Thursday, May 25, 2006

"Alles könnte anders sein,...

...und praktisch nichts lässt sich ändern." (Niklas Luhmann, zitiert nach Alois Hahn).

Nicht ganz sicher, ob das Phänomen der sozialen Differenzierung von Gesellschaft, welches schon bei Simmel und Dürkheim, und dann bei Parsons und Luhmann beschrieben wird, in Frage gestellt wird oder ob das Erkenntnistheoretische Prinzip der System/Umwelt-Differenz als unplausibel abgelehnt wird, obwohl es nicht nur von physikalischen und biologischen Forschungen gestützt wird, sondern auch psychologisch, wie soziologisch erfolgreich Beschreibungen wie Kybernetik 2.Ordnung, Autopoiesis, operative Schließung etc. eingeführt hat, lasse ich dieses Problem diesmal außen vor und versuche an den Punkt der Kontingenz anzuschließen.

Ich würde dagegen mit Benjamin behaupten, dass Geschichte schreiben niemals heißt, "es erkennen 'wie es denn eigentlich gewesen sei.'"

Dem kann man wohl systemtheoretisch voll zustimmen, denn - wie im Post "Zuschreibungen" bereits steht - erscheint die Vergangenheit, stets im Licht der Gegenwart. Auch die Vergangenheit verändert sich fortlaufend, wird vergessen, erinnert, umgeschrieben und umgedeutet. Nichts desto trotz schließen Gegenwärtige Operationen an vergangene an - und zwar so, wie sie diese thematisieren und so, wie es Strukturen (als Erwartungen) aus der Vergangenheit zulassen, wobei hier kein deterministischer trivial-Maschinen-Output erwartet werden darf, sondern es in der Verantwortung des Systems als Entscheidendem liegt, welche Anschlussoperation erfolgt. Allerdings ohne die Zusicherung, dass es damit genau das erreicht wird, was erreicht werden soll - wenn man denn so naiv war und konkrete Vorstellungen über die unbestimmte Zukunft hegt.

es geht nicht um die historische Genese des Systems, sondern um die "Heraussprengung" des "Jetzt" aus dem historischen Kontinuum.

Scheint eine politische Protestformel zu sein. Es sei denn, es meint das Reisen in eine unbekannte Zukunft, die als Ressource begriffen werden soll. Das wäre dann wohl auch eins der Phänomene der (hoch-)modernen Gesellschaft.

die wertvolle Erkenntnis Luhmanns, dass alles anders hätte kommen können.

und es dennoch ganz enorme Einschränkungen bzgl. des aktuellen/gegenwärtigen selektierens von Möglichkeiten gibt (oft laufen Prozesse, die nur mit Fortsetzung od. Totalabbruch beantwortet werden können).
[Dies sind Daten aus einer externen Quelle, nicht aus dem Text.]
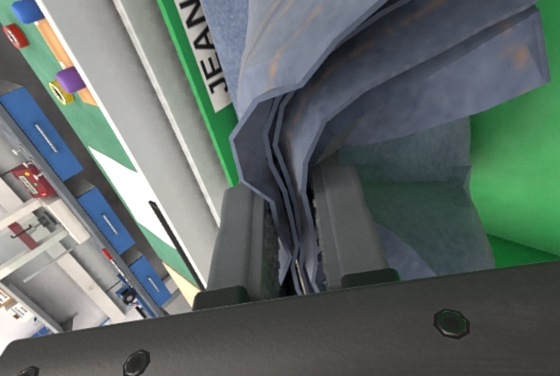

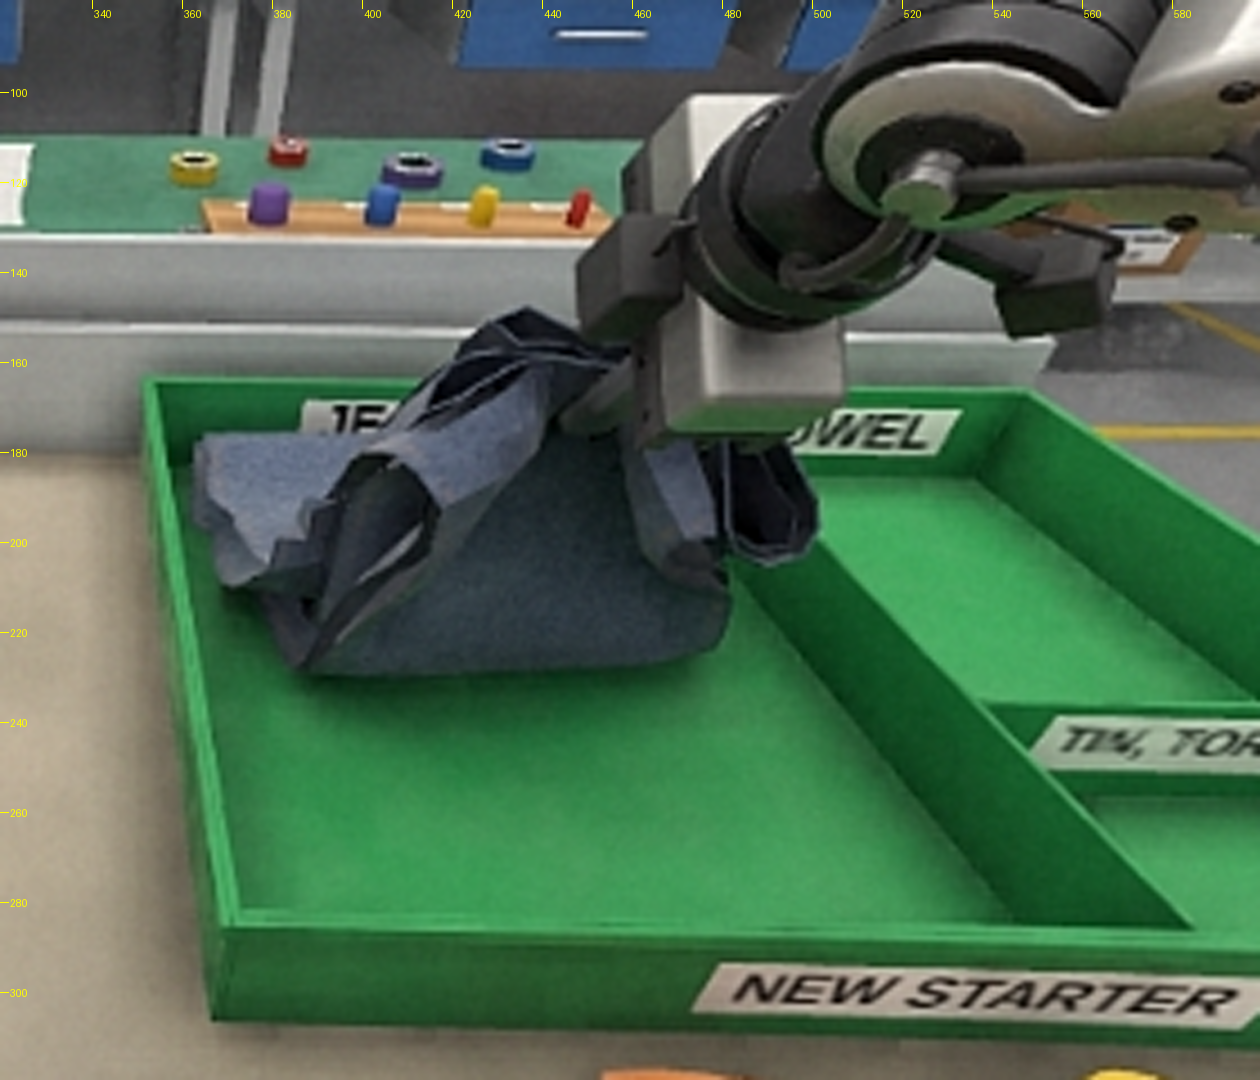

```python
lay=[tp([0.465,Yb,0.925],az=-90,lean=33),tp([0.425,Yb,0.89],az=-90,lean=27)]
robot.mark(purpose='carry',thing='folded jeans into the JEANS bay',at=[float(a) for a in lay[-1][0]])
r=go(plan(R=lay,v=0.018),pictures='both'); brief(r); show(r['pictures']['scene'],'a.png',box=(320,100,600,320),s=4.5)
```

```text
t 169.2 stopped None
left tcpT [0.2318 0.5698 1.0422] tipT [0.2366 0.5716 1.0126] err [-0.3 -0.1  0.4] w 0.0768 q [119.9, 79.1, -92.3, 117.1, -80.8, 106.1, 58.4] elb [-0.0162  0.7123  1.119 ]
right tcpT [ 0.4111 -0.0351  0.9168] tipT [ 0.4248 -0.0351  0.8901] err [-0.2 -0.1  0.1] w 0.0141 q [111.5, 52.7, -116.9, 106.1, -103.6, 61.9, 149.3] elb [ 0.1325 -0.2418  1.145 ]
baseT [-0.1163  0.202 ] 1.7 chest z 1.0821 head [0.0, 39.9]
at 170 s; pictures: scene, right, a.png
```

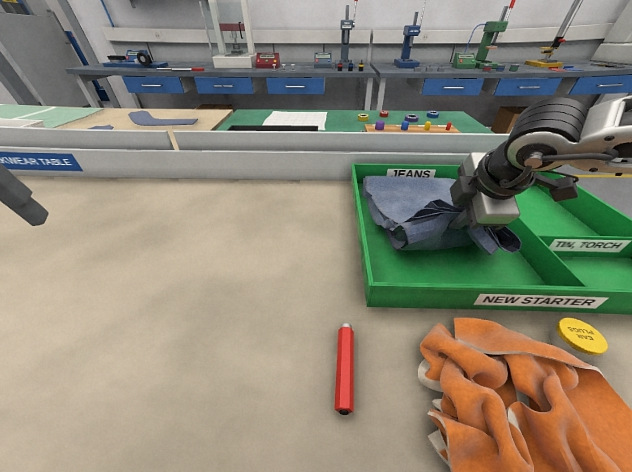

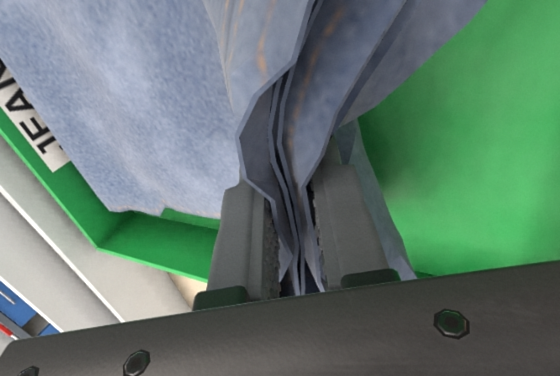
Zum anderen müssen Variationsspielräume erst einmal entdeckt werden (vielleicht ein produktives Betätigungsfeld für kritische Theoretiker), was, wenn man sie beschreiben kann, aber immer noch keinen Variationshype rechtfertigen würde (wenn zumal es eine geradezu unwahrscheinliche Leistung ist, Strukturen zur Funktionserfüllung stabil zu halten), aber Vorantreibung von Evolution durch ständige Selektion, ohne Aussicht auf wirkliche, dauerhafte Stabilität ist ganz klar überall zu beobachten.

Was wieder zum Konstruktivismus (incl. Autopoiesis) führt, indem wir konstatieren, dass wir emergente Einheiten beobachten können, die sich selbst produzieren und reproduzieren und dabei zwar in einer - wenn man so will: - absoluten Wahrheit, die sie aber nie erkennen können und deshalb auch als solche irrelevant verworfen werden kann / undurchschaubaren Umwelt fremdreferentiell Bedeutungen über systemintern Erkanntes verorten, aber deren blinden Fleck zusammen mit ihrer Selbstbezüglichkeit ihnen eigentlich lediglich die Möglichkeit der Selbstbeschreibung zugesteht - von da wo das System im Moment ist. Die Gesellschaft kann sich dann in der Soziologie auch nur selbstbeschreiben / Selbsbeschreibungen anfertigen und zwar in dem Medium in dem sie sich reproduziert und Formen annimmt: In dem der kommunikativ benutzten Sprache.